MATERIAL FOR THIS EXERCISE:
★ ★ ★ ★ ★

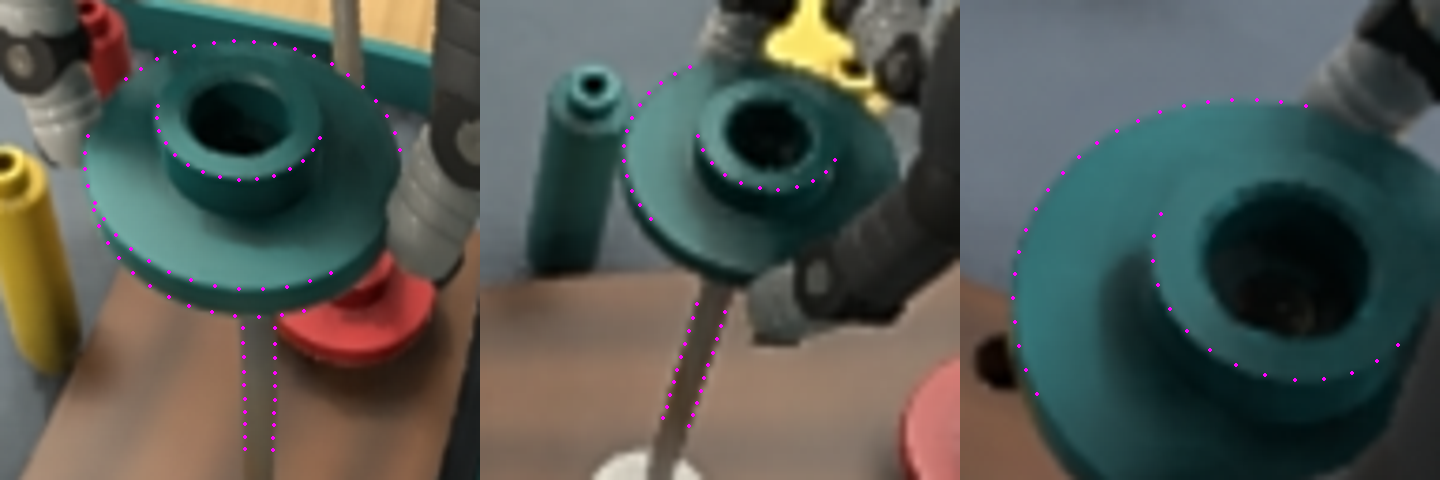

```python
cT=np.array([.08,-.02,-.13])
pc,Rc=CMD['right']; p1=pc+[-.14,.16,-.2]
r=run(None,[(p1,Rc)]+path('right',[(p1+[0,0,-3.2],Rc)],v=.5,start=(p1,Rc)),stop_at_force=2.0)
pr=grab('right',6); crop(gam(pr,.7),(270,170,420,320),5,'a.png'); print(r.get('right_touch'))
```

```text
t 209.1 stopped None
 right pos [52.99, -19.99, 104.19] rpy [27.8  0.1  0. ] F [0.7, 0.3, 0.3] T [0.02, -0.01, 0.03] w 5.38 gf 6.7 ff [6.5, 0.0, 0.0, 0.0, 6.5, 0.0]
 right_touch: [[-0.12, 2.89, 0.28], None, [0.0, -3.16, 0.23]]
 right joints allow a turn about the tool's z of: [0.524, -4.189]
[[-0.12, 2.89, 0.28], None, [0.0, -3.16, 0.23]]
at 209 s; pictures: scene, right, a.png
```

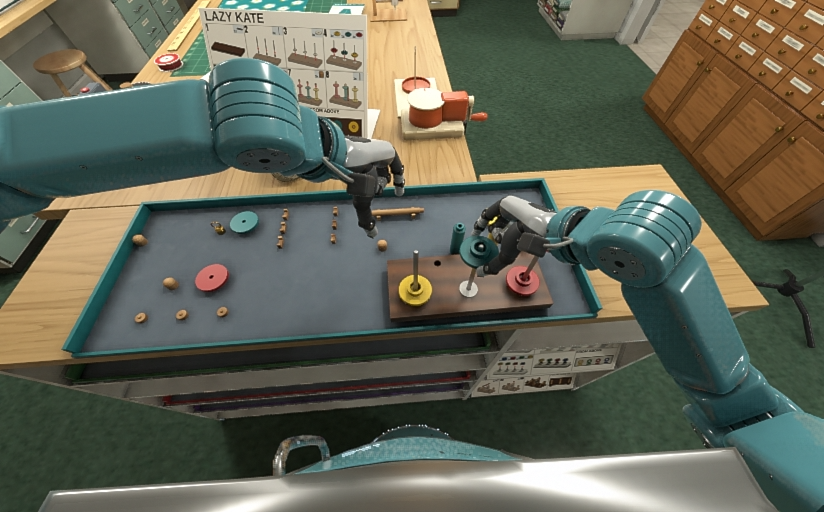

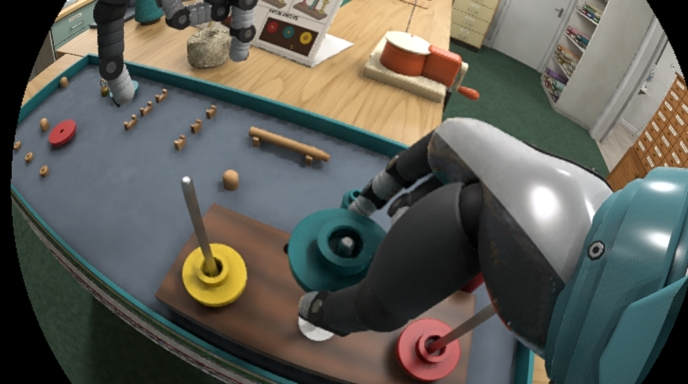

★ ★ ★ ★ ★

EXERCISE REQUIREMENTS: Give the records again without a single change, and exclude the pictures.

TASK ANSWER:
```python
cT=np.array([.08,-.02,-.13])
pc,Rc=CMD['right']; p1=pc+[-.14,.16,-.2]
r=run(None,[(p1,Rc)]+path('right',[(p1+[0,0,-3.2],Rc)],v=.5,start=(p1,Rc)),stop_at_force=2.0)
pr=grab('right',6); crop(gam(pr,.7),(270,170,420,320),5,'a.png'); print(r.get('right_touch'))
```

```text
t 209.1 stopped None
 right pos [52.99, -19.99, 104.19] rpy [27.8  0.1  0. ] F [0.7, 0.3, 0.3] T [0.02, -0.01, 0.03] w 5.38 gf 6.7 ff [6.5, 0.0, 0.0, 0.0, 6.5, 0.0]
 right_touch: [[-0.12, 2.89, 0.28], None, [0.0, -3.16, 0.23]]
 right joints allow a turn about the tool's z of: [0.524, -4.189]
[[-0.12, 2.89, 0.28], None, [0.0, -3.16, 0.23]]
at 209 s; pictures: scene, right, a.png
```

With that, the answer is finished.